From the information in the Reasons for the Delegate's Decision, it was unclear to the Committee why a pharmacy-only medicine entry should be created for macrogols in preparations for oral use as a liquid concentrate for laxative use. It was stated that there were concerns regarding the potential for misuse of the liquid concentrate so supply needed to be in an environment where advice from a healthcare professional would be available. However, no adverse events had been reported in New Zealand regarding laxative use.

The Committee agreed that the Scheduling Secretariat in Australia should be asked for further information on why this decision was made before a recommendation could be made.

Recommendation

That a new pharmacy-only medicine entry should not be created for macrogols in preparations for oral use as a liquid concentrate for laxative use.
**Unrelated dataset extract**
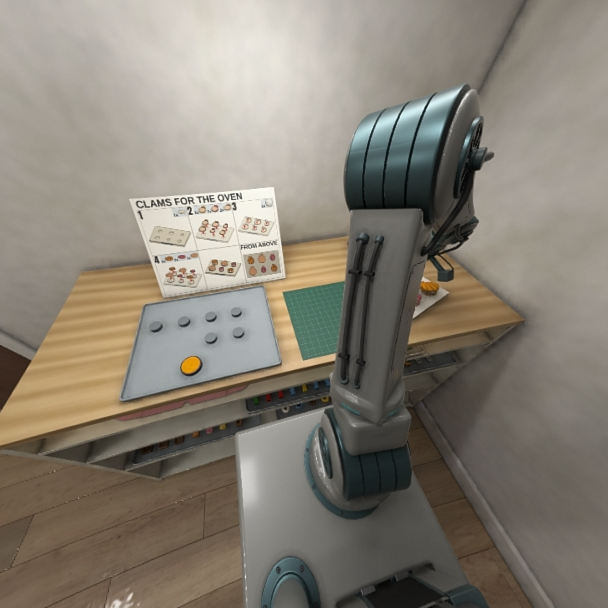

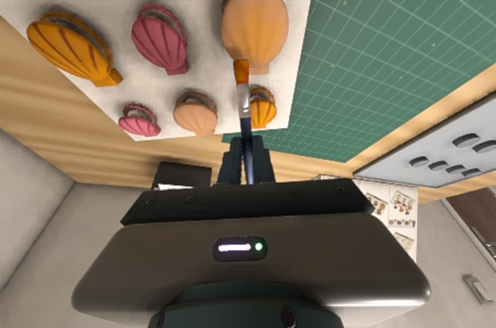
That the Scheduling Secretariat in Australia should be asked for further information on why the Delegate decided to include a new Schedule 2 (pharmacy-only medicine) entry should be created for macrogols in preparations for oral use as a liquid concentrate for laxative use.

8.2.2

Decisions by the Delegate - May 2014

No harmonisation decisions relevant to the Committee were made by the Delegate.

8.2.3

Decisions by the Delegate - July 2014

Decisions also included under agenda item 8.1.
a) Naproxen

A new Schedule 3 (restricted medicine) entry should be created for naproxen when in a modified release dosage form of 600 mg or less of naproxen per dosage unit in packs of 16 or less dosage units when labelled not for the treatment of children under 12 years of age.

The Committee considered harmonising with the above classification.
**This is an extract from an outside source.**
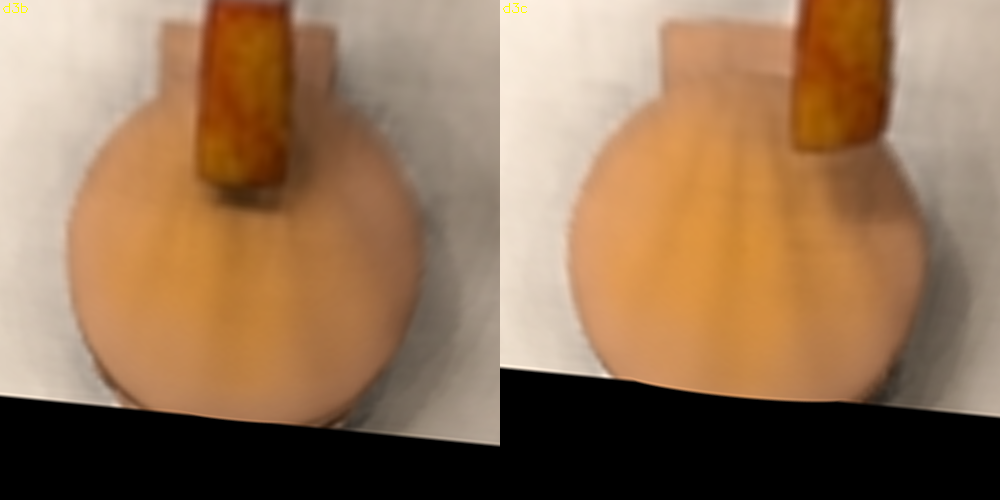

Naproxen is currently classified as a:

• prescription medicine; except when specified elsewhere in this schedule
• pharmacy-only medicine; in solid dose form containing 250 milligrams or less per dose form in packs of not more than 30 tablets or capsules.
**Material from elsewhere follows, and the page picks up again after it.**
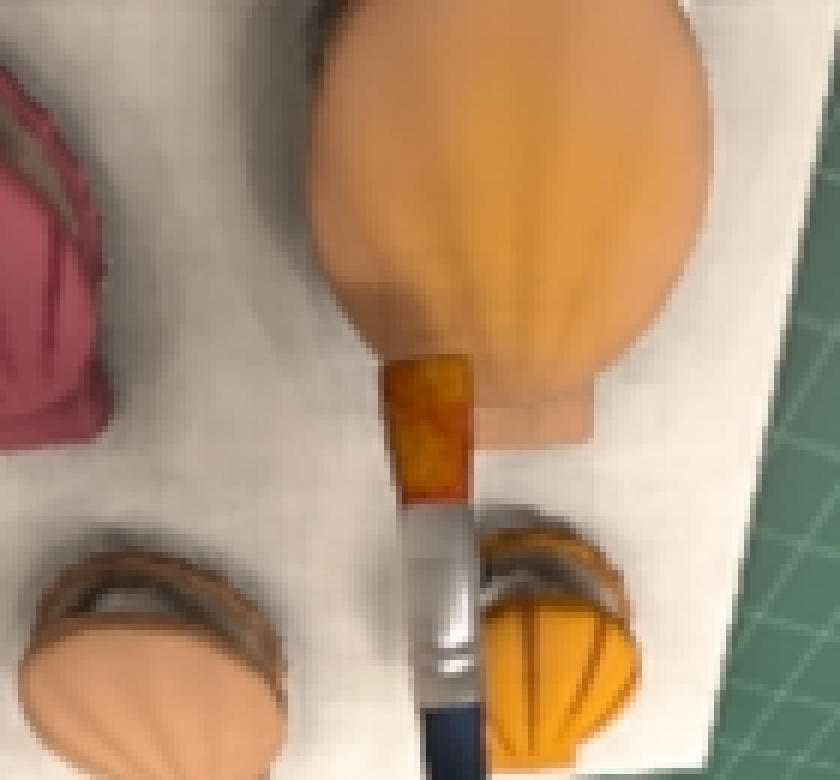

The Committee noted there were no products currently marketed that would be affected by a recommendation to reclassify. The Committee agreed it would be preferable to wait until a submission for reclassification was received in New Zealand. Although there was no apparent safety reason not to harmonise, there was not enough information in the Reasons for the Delegate's Decision to make a recommendation.

Recommendation

That a new restricted medicine entry should not be created for naproxen when in a modified release dosage form of 600 mg or less of naproxen per dosage unit in packs of 16 or less dosage units when labelled not for the treatment of children under 12 years of age.

8.2.4

Decisions by the Delegate - August 2014

No harmonisation decisions relevant to the Committee were made by the Delegate.

9

Agenda items for the next meeting

The following items will be added to the agenda of the next meeting:

1. the Committee will consider the report from Medsafe's Pharmacovigilance Team on whether there was any new evidence of interactions of omeprazole with other medicines to support a reclassification to restricted medicine.

10

General business

10.1

Articles for information

The Committee were presented with the following articles for information:

1. Pharmacy Today. 2014. Survey identifies opportunities. URL: www.pharmacytoday.co.nz (accessed 11/09/2014).
2. Pharmacy Today. 2014. Pharmacists should give scripts for minor ailments. URL: www.pharmacytoday.co.nz (accessed 11/09/2014).
3. Pharmacy Today. 2014. Pharmacy gets big tick in annual survey. URL: www.pharmacytoday.co.nz (accessed 11/09/2014).
4. Gauld N, Kelly FS, Kurosawa N, et al. 2014. Widening consumer access to medicines through switching medicines to non-prescription: A six country comparison. PLOS One. URL: http://www.plosone.org/article/info%3Adoi%2F10.1371%2Fjournal.pone.0107726 (accessed 25/09/2014).

11

Date of next meeting

To take place on a Tuesday in April 2015. The Secretary would email members for their availability.